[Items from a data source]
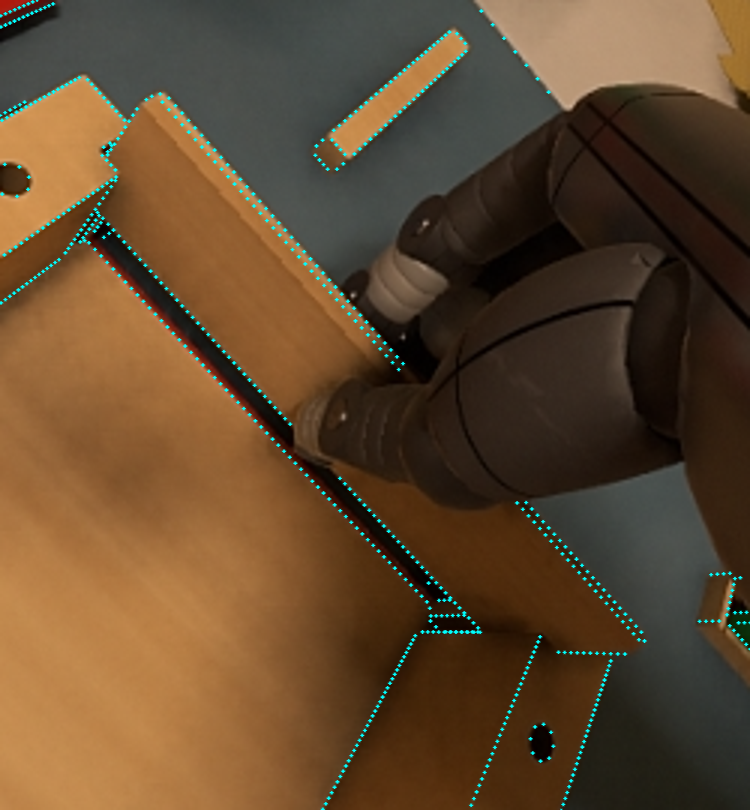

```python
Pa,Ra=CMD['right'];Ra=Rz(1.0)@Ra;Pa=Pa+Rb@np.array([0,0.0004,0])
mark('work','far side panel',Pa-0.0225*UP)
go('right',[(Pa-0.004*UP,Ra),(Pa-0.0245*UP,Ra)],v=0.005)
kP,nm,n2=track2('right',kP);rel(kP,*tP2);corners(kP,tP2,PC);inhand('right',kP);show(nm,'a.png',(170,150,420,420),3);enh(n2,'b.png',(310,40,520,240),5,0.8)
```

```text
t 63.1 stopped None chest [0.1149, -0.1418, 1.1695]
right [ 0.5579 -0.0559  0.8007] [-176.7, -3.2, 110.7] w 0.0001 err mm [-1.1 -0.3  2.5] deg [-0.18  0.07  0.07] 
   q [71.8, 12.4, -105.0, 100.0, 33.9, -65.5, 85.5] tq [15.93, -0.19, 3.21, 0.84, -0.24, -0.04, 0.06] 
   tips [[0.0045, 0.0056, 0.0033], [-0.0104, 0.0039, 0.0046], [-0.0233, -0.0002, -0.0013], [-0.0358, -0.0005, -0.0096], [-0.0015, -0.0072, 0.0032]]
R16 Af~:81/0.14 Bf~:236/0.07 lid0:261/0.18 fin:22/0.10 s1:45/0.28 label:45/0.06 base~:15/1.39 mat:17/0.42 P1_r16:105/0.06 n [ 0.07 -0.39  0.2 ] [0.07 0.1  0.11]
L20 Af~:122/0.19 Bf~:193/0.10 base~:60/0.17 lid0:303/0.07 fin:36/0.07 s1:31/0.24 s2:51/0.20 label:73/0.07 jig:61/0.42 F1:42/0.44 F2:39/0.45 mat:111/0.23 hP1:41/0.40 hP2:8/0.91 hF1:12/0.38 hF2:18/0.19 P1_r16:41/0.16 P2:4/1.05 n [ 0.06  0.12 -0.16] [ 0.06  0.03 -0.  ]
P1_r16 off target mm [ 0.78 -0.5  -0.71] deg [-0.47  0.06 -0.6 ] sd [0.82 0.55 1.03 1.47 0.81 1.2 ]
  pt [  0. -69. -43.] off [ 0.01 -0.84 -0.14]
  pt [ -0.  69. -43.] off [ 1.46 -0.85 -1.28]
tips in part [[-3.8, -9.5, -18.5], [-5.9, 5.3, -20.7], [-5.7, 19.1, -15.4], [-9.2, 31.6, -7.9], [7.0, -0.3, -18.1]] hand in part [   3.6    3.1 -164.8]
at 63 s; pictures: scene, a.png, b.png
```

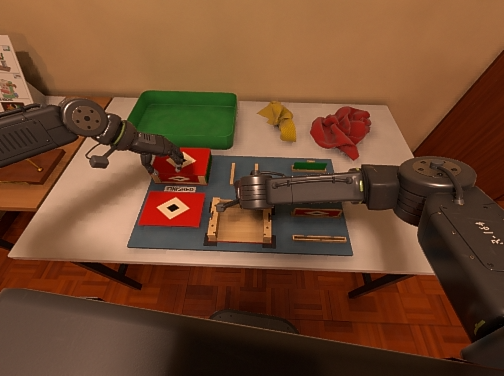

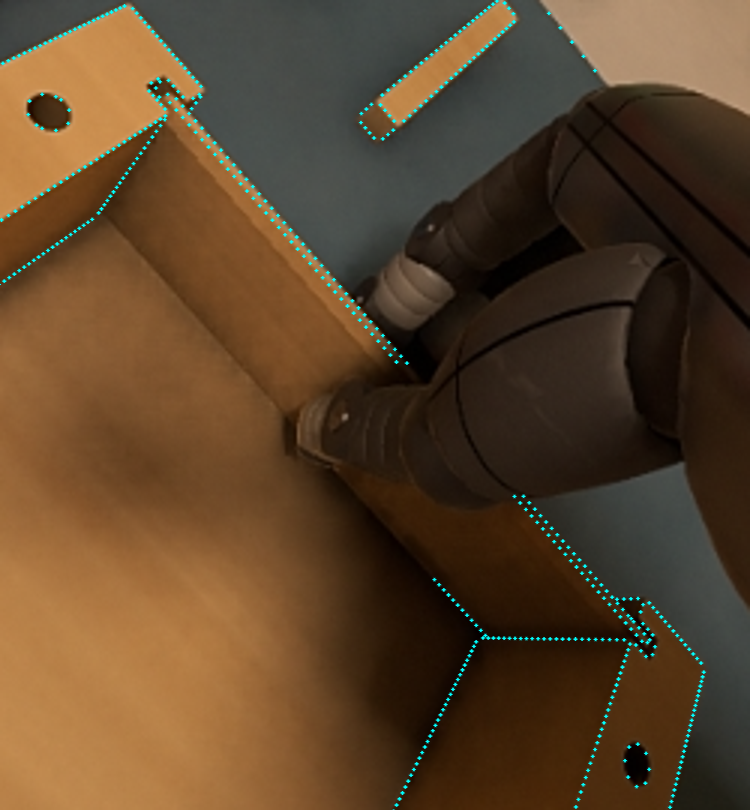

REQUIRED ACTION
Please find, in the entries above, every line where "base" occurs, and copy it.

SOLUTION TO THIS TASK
R16 Af~:81/0.14 Bf~:236/0.07 lid0:261/0.18 fin:22/0.10 s1:45/0.28 label:45/0.06 base~:15/1.39 mat:17/0.42 P1_r16:105/0.06 n [ 0.07 -0.39  0.2 ] [0.07 0.1  0.11]
L20 Af~:122/0.19 Bf~:193/0.10 base~:60/0.17 lid0:303/0.07 fin:36/0.07 s1:31/0.24 s2:51/0.20 label:73/0.07 jig:61/0.42 F1:42/0.44 F2:39/0.45 mat:111/0.23 hP1:41/0.40 hP2:8/0.91 hF1:12/0.38 hF2:18/0.19 P1_r16:41/0.16 P2:4/1.05 n [ 0.06  0.12 -0.16] [ 0.06  0.03 -0.  ]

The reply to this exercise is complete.